Housing on a Healthy, Balanced Diet, but Hungry for New Supply
By David Arbit on Thursday, February 16th, 2017
Right around the time when second-hand shops receive an influx of donated exercise equipment, we get our first glimpse of the year at our local housing market. Overall, it was a healthy and balanced start to the new year. New listings rose 3.1 percent to 4,304—the second strongest gain in nearly a year. Pending sales increased 4.3 percent compared to last January. Given the rush to lock in interest rates and close deals before the end of 2016, closed sales lagged slightly.
When it comes to inventory, the market is still feeling deprived. There were only 8,212 for-sale properties last month, 25.4 percent fewer than last January. That officially marks a 14-year record low for inventory. The median sales price increased 4.7 percent from last year to $225,000. Additional supply is a missing piece of this recovery and is critically needed. Competing bids on the most attractive properties are common in low inventory environments, and homes tend to sell quickly for close to or above list price. Average days on market until sale fell 7.1 percent to 79 days compared to 85 in January 2016. The average percent of original list price received at sale was 95.9 percent, 0.9 percent higher than last January. But the median days on market fell to 53 days and the median percent of current list price received increased to 98.9 percent. Given strong demand of late, the marketplace has only 1.6 months of supply—the lowest figure on record for any month since January 2003. This indicator measures the balance between supply and demand. Generally, five to six months of supply is considered a balanced market.
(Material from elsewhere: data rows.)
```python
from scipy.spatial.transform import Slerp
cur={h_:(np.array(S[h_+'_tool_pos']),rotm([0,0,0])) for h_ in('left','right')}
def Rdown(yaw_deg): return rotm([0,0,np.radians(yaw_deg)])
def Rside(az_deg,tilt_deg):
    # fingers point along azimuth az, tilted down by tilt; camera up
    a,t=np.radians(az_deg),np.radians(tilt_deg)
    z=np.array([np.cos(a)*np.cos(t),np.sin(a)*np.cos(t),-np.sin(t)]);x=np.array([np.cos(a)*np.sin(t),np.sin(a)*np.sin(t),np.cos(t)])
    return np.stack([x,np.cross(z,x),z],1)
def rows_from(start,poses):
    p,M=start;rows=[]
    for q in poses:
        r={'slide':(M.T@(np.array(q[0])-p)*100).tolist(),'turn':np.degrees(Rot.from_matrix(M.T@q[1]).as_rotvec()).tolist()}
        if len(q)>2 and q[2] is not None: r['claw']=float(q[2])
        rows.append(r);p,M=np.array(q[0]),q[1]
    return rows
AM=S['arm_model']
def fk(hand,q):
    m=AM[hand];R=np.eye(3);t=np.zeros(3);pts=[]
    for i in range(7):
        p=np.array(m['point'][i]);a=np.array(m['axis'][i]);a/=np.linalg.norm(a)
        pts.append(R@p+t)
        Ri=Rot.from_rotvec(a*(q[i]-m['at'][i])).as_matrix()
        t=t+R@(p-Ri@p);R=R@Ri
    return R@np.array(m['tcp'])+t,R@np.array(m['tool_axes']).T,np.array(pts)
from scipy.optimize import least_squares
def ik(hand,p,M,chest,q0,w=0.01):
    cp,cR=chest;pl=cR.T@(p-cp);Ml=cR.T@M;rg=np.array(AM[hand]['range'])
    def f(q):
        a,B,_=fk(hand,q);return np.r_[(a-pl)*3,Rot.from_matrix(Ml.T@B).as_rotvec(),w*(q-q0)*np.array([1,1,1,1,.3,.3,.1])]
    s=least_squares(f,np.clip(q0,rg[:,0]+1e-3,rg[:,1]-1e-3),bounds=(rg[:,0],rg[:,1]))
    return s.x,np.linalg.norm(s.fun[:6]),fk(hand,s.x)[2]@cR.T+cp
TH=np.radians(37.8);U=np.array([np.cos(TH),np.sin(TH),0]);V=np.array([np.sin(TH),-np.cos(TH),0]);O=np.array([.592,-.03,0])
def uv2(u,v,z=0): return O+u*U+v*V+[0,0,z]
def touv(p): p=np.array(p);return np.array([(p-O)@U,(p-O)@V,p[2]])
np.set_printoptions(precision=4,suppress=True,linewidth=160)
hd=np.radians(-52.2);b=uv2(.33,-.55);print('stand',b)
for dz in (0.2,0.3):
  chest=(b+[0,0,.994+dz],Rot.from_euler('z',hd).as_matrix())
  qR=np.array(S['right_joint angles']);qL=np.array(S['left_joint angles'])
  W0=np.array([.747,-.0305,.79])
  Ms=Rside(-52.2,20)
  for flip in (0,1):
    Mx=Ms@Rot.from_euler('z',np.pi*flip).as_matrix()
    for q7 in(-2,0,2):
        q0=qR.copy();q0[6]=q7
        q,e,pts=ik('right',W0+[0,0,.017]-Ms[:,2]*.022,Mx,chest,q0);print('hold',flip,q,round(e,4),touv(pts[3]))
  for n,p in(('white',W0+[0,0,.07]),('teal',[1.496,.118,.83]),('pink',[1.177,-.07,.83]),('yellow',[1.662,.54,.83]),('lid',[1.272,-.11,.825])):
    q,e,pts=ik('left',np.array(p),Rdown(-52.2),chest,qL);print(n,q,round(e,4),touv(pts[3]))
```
“Both buyers and sellers were feeling confident compared to January 2016,” said Cotty Lowry, Minneapolis Area Association of REALTORS® (MAAR) President. “It is obviously still early in the year, but that increase in new listings was the second strongest gain in about a year. If that is sustained, we should be able to achieve the balancing act of steady price gains while maintaining our affordability.”
Though single family sales dominate the Twin Cities market by number, townhome sales showed the largest year-over-year sales increase followed by condos. Similarly, though previously-owned properties make up the largest share of sales, new construction properties had a much larger year-over-year sales increase. The most active price range over the last 12 months is $190,000 to $250,000 but the largest gain in sales occurred in the $350,000 to $500,000 range.
A thriving local economy has been conducive to housing recovery. The most recent national unemployment rate is 4.7 percent, though it’s 3.6 percent locally. The Minneapolis–St. Paul metropolitan area has one of the lowest unemployment rates of any major metro area.
The average 30-year fixed mortgage rate stands at 4.17 percent, still well below a long-term average of about 8.0 percent. Marginally higher rates were widely expected in 2016, but the Federal Reserve waited until December. Expect about two minor increases in the federal funds rate in 2017—barring any unforeseen events. Job, wage and inventory growth are key to offsetting any declining affordability brought on by higher rates.
“The trick will be increasing supply enough to keep price growth at a moderate pace,” said Kath Hammerseng, MAAR President-Elect. “That will allow households to better absorb rising borrowing costs. Overall 2017 is expected to be another good year for housing.”